As an example, Professor Susan Rosser, chair of synthetic biology at the University of Edinburgh, believes it’s logical to view synthetic biology as an extension of genetic engineering technology from a regulatory perspective. “There are extremely rigid and rigorous regulations in place for genetic engineering, especially in the UK and European Union. As synthetic biology presents no more risk than standard genetic engineering technology, it makes sense to include it within the same regulations,” she says.

Presently, and as a further layer of defence, checks and balances are in place to ensure synthetic biology is used appropriately. For example, the Biotechnology and Biological Sciences Research Council requires the researchers it funds to consider the ethical and social implications of their work – and will only pay grants where any issues are resolved.

As a result of this Professor Kitney also believes the current regulatory framework is sufficient for the risks synthetic biology presents. “As the field evolves, the regulation will evolve too, but I don’t believe this is necessary at the moment.”

In addition, the synthetic biology community is also looking at ways to safeguard its future. As an example, Professor Rosser points to genetic biocontainment strategies currently being developed. “These are genetic kill switches, programmed to terminate an organism if it isn’t in a controlled environment. Organisms engineered in the labs are relatively weak and can’t really compete with natural organisms anyway, but this provides a further layer of security.”

There’s also a sense from some of the academics that the risks are being given a touch of the Hollywood script makeover. In particular, there’s plenty of scepticism around the idea of terrorists creating a deadly virus. “It’s not very likely,” says Professor Kitney. “To produce a new organism you need to sequence the DNA and send it off to be synthesised. The companies that do this are part of a network and will screen every sequence they receive to ensure it’s not a risk. They also report into security agencies such as the FBI so it’s not really an option. In fact, the Blackett Review of the risks relating to synthetic biology concluded that the real threat of this nature came from organisms such as anthrax that already exist.”

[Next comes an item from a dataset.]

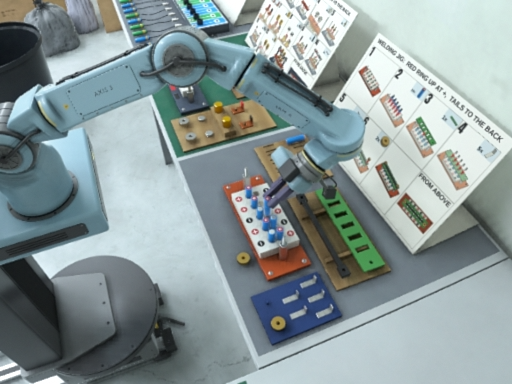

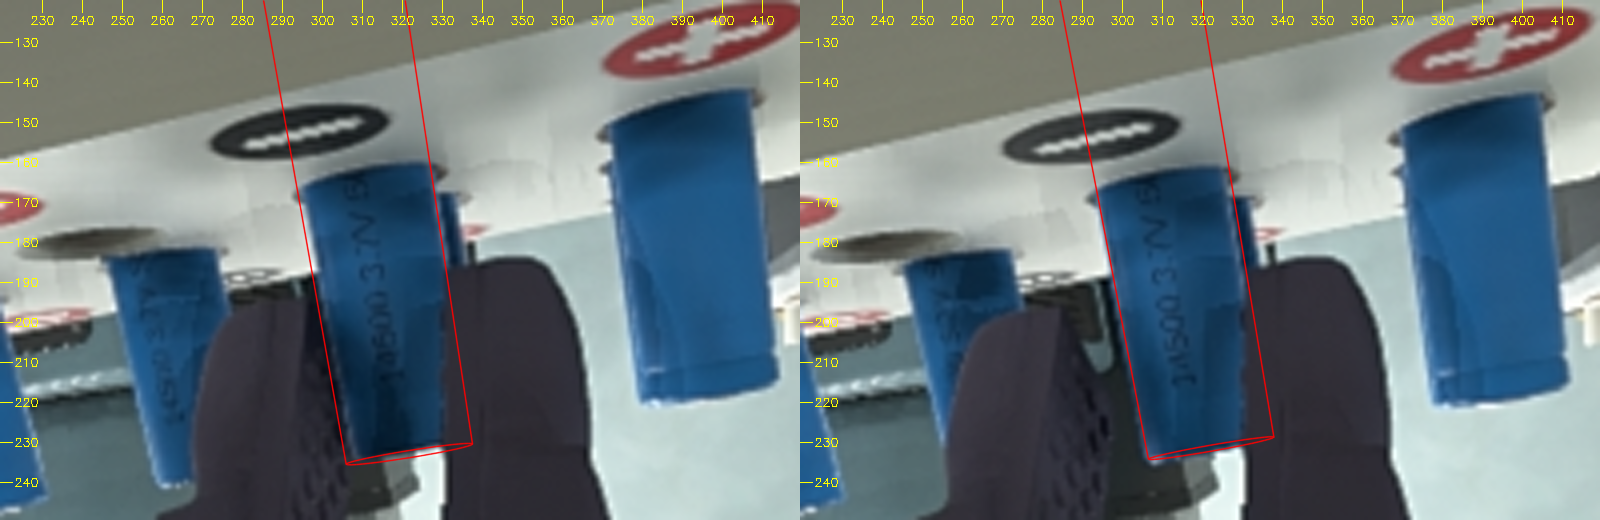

In addition, the skills and equipment required to use synthetic biology create significant barriers to entry. Although a terrorist could potentially synthesise DNA without turning to one of these companies, the equipment is extremely expensive and the level of expertise required is also high.

Insurance role
While the experts may feel comfortable with the regulatory framework that’s currently in place, it must also be remembered that public perception can make or break a technology’s future. Ensuring the risks don’t overshadow the benefits is essential.

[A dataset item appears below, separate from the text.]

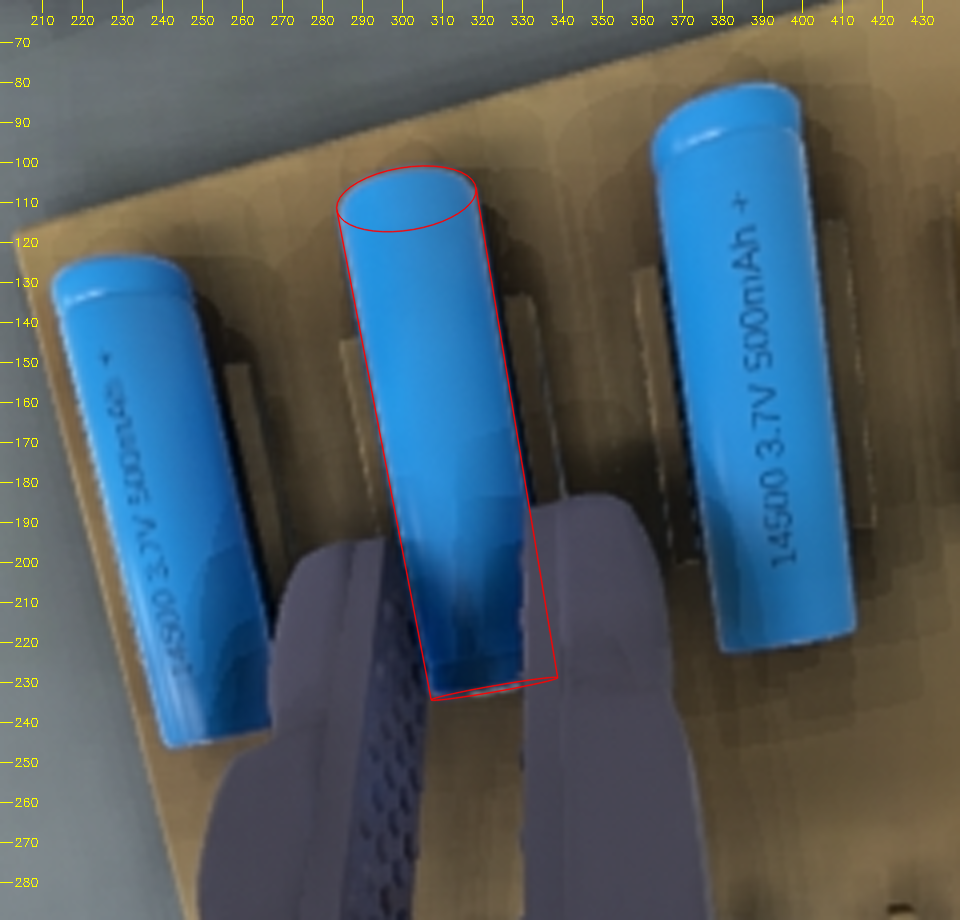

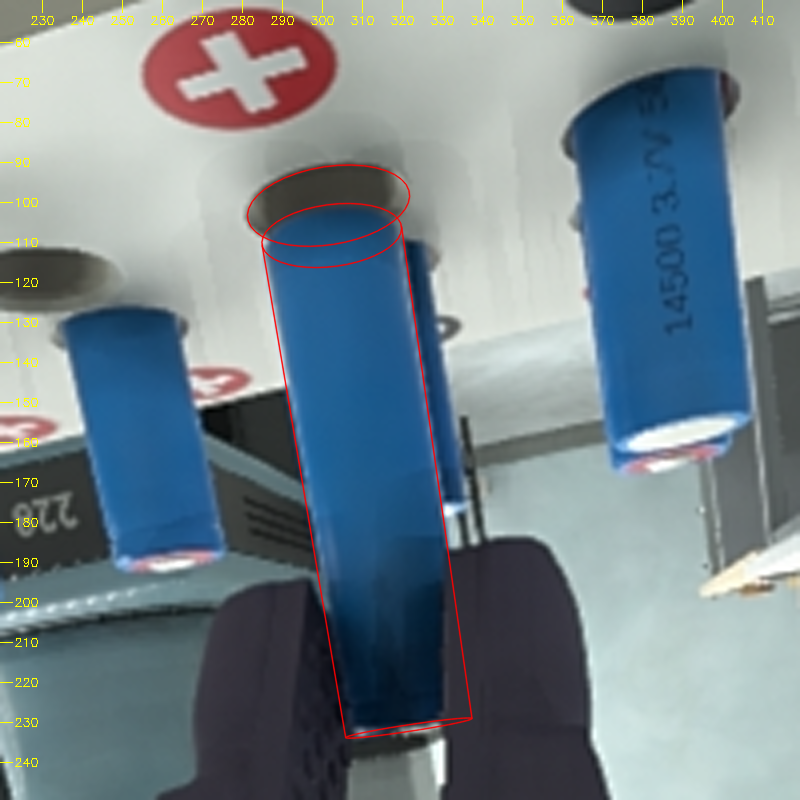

An exercise to gauge public opinion of synthetic biology was undertaken in 2010 by the BBSRC and the Engineering and Physical Sciences Research Council. This found that most people were supportive of it – but with conditions on how and why it is conducted. Although this feedback was used to shape its funding criteria, it underlines the importance of reassuring the public.

This is where insurance could have an important role to play, according to Sandberg. “Insurance could be a great way to rein in some of the more stupid applications for synthetic biology,” he explains. “If a project required liability insurance, some of the costs could be internalised by managing the risks. This would help ensure excessive risks aren’t taken.”

While the cost of cover might be an indication of the level of risk involved with a project, the insurance market could also help scientists to model the risk and gain further insight into the nature of their research. “Insurance is smarter than regulation,” adds Sandberg. “Regulation can be rather inflexible and slow to adapt. Insurance could really help this market develop.”